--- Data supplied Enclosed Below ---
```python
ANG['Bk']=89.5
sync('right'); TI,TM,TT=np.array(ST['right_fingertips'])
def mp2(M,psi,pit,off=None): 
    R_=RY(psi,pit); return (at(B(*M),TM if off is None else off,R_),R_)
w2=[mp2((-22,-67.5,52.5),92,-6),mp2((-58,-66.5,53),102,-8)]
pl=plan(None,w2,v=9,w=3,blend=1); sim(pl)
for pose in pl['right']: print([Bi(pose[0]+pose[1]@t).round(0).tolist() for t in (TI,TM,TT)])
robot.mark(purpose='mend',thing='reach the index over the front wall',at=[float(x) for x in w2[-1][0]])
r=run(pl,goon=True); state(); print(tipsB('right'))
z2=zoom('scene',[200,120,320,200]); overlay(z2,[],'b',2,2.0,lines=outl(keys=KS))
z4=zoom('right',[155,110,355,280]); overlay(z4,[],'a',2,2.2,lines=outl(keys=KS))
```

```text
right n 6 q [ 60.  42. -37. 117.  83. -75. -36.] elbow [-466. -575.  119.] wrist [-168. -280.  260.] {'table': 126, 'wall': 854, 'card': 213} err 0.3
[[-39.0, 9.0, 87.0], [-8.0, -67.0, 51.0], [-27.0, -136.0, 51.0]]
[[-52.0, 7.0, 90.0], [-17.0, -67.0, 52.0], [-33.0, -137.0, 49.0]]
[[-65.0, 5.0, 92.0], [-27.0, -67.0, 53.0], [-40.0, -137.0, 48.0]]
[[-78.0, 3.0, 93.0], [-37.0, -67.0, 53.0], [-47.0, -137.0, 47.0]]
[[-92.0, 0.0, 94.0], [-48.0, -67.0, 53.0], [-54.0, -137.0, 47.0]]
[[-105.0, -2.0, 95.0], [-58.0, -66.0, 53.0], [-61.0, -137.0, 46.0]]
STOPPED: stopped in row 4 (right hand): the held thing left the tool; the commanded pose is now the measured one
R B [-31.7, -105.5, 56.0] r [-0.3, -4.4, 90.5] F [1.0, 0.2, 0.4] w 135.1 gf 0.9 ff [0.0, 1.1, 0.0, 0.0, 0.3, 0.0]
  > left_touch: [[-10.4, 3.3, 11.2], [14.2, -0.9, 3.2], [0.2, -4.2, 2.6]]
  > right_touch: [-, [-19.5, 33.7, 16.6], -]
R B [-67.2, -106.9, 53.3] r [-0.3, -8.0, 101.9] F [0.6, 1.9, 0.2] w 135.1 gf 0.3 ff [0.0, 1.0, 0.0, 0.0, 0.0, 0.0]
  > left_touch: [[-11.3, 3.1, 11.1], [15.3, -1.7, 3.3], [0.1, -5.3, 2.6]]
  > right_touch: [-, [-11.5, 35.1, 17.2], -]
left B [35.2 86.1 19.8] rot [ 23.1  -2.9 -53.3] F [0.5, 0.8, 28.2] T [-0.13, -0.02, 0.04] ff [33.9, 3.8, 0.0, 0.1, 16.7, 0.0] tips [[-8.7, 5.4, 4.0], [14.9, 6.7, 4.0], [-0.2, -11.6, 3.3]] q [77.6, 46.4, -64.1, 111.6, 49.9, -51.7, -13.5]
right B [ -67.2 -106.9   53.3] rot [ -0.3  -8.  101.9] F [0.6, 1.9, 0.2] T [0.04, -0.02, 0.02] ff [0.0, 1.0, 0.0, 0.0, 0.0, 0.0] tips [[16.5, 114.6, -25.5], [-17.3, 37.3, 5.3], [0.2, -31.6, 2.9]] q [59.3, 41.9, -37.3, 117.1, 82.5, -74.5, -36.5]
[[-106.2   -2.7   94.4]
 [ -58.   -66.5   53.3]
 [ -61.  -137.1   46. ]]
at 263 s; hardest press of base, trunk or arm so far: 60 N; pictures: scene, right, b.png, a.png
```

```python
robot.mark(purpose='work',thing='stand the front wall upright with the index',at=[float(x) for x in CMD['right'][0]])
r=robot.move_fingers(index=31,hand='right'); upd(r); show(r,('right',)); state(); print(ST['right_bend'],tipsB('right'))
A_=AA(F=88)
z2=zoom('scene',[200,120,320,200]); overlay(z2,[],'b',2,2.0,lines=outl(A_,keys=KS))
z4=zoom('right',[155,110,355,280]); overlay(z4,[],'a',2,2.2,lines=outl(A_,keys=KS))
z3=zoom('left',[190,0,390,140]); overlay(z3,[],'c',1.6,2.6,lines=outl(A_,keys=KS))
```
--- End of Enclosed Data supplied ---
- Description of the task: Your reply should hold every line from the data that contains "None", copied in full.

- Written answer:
def mp2(M,psi,pit,off=None): 
    R_=RY(psi,pit); return (at(B(*M),TM if off is None else off,R_),R_)
pl=plan(None,w2,v=9,w=3,blend=1); sim(pl)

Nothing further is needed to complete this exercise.